Retinexformer: One-Stage Retinex-Based Transformer for Low-Light Image Enhancement

The paper presents a novel approach for low-light image enhancement through the development of Retinexformer, an algorithm that leverages the principles of Retinex theory and the computational power of Transformers. Traditional methods for low-light enhancement have typically relied on multi-stage training processes and convolutional neural networks (CNNs), which often struggle with capturing long-range dependencies. This research introduces a groundbreaking shift by employing a Transformer-based framework to achieve more effective image enhancement in a single stage.

The core of the proposed method is the One-stage Retinex-based Framework (ORF), designed to address the limitations posed by existing algorithms. ORF operates by first estimating the illumination information required to 'light up' the low-light image. Subsequently, it utilizes a corruption restoration process to rectify any noise or color distortions present in the enhanced image. This approach is not only computationally efficient but also effectively addresses the corruptions that may arise during enhancement, which are often ignored by conventional methods.

A key innovation of this work is the integration of the Illumination-Guided Transformer (IGT) within ORF. The IGT employs an Illumination-Guided Multi-head Self-Attention (IG-MSA) mechanism, which is pivotal in modeling interactions between regions of varying lighting conditions. The IG-MSA method makes use of illumination representations to guide the computation of self-attention, thereby facilitating robust modeling of long-range dependencies.

The results from comprehensive experiments demonstrate that Retinexformer significantly outperforms a broad range of state-of-the-art methods on thirteen benchmark datasets. Notably, the improvement in performance exceeds 6 dB on the SID and SDSD-indoor datasets, underscoring the strengths of this approach in enhancing image quality in challenging low-light conditions.

The paper provides extensive quantitative and qualitative evaluations, including user studies and low-light object detection tasks, which indicate promising practical applications of the method. These results suggest that Retinexformer not only improves visual perception in low-light images but also enhances downstream tasks in computer vision.
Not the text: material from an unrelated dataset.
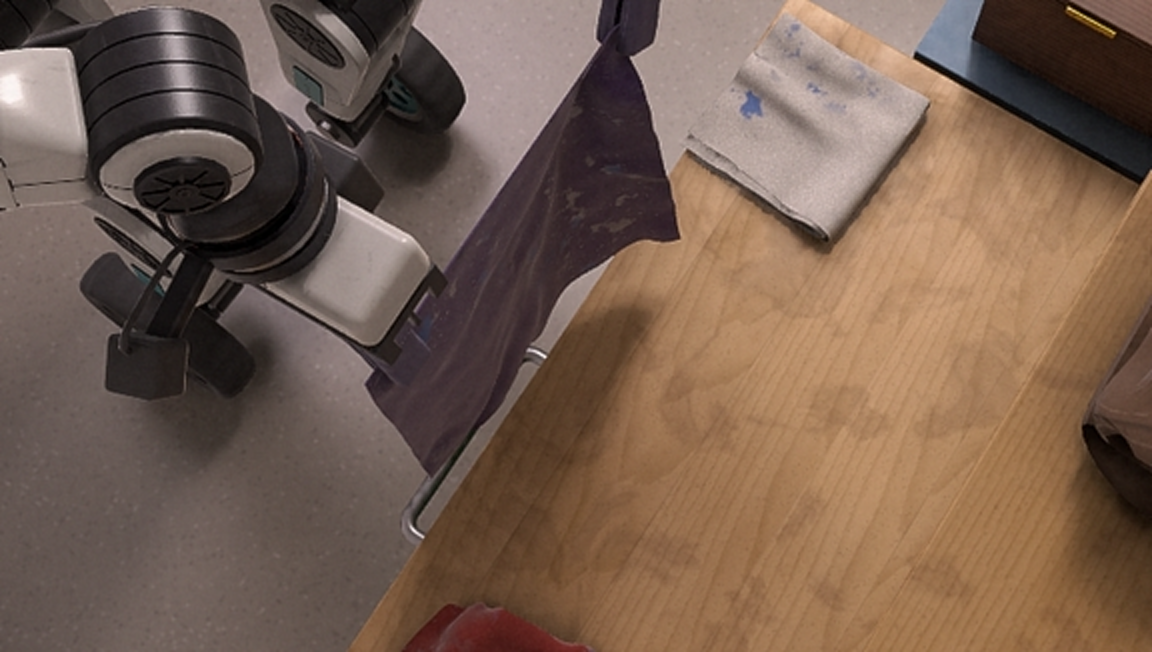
From a theoretical perspective, Retinexformer reflects a successful adaptation of Transformers to low-light image enhancement, an area traditionally dominated by CNN-based methods. This transformation demonstrates the potential of Transformers to handle complex image processing tasks by effectively modeling global dependencies in image data.
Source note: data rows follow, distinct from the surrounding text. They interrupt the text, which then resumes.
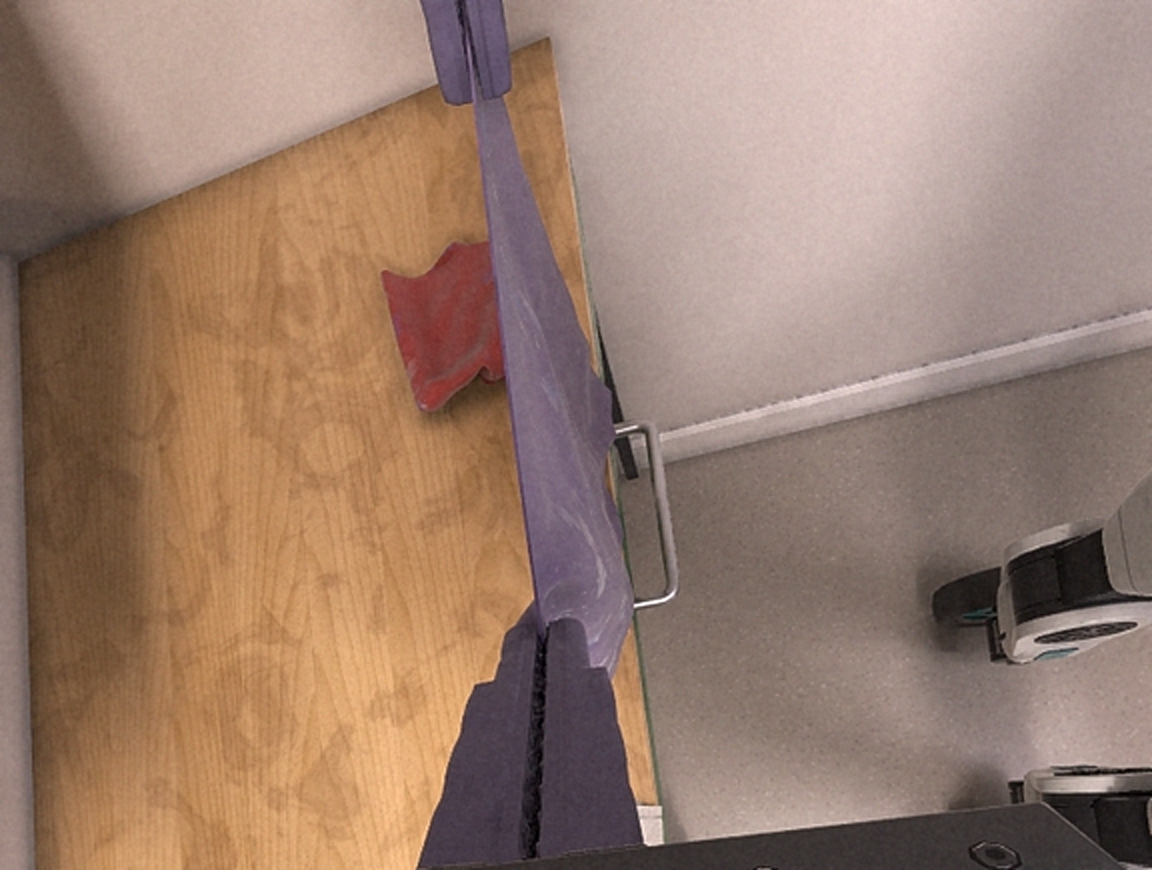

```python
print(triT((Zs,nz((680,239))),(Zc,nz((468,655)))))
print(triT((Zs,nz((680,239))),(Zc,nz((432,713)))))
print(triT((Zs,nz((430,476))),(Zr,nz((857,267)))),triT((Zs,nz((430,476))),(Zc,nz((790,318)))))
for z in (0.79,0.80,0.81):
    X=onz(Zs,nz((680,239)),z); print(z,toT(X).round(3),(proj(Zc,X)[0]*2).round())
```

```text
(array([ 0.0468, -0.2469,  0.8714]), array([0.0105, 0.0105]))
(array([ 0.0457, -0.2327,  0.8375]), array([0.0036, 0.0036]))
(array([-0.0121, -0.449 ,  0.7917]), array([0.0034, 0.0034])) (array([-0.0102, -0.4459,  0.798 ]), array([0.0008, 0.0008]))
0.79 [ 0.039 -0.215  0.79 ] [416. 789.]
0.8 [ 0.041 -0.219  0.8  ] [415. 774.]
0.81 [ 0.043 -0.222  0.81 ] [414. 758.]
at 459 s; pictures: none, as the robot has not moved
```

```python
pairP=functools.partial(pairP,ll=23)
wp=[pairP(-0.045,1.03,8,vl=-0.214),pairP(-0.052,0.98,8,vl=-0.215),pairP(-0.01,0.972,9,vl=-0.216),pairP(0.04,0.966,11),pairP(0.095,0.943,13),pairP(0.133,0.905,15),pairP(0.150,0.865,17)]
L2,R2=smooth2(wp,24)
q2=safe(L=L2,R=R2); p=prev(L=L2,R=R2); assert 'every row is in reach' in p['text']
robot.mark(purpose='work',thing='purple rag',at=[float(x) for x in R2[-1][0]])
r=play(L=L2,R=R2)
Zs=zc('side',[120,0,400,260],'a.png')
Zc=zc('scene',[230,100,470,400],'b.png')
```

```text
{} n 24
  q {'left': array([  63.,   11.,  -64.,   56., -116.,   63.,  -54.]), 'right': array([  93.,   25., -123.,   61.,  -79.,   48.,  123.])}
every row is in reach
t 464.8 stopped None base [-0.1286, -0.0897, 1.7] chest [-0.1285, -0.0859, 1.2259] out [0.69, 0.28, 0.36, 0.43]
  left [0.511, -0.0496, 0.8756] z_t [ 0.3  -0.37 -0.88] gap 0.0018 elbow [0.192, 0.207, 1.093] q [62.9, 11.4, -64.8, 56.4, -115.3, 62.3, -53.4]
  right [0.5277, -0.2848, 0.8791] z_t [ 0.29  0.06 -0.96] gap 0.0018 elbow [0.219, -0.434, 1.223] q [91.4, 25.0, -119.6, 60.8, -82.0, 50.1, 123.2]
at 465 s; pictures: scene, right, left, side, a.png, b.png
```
Looking forward, this research opens avenues for further exploration into Transformer-based methods for various image enhancement tasks. Potential future work could explore adapting this framework to other types of image degradation and expanding its application in real-time scenarios, potentially transforming how image processing algorithms address visibility issues in low-light conditions. The development of Retinexformer signifies a meaningful step in advancing low-light image enhancement technologies, with implications for both academic research and practical applications in various industries.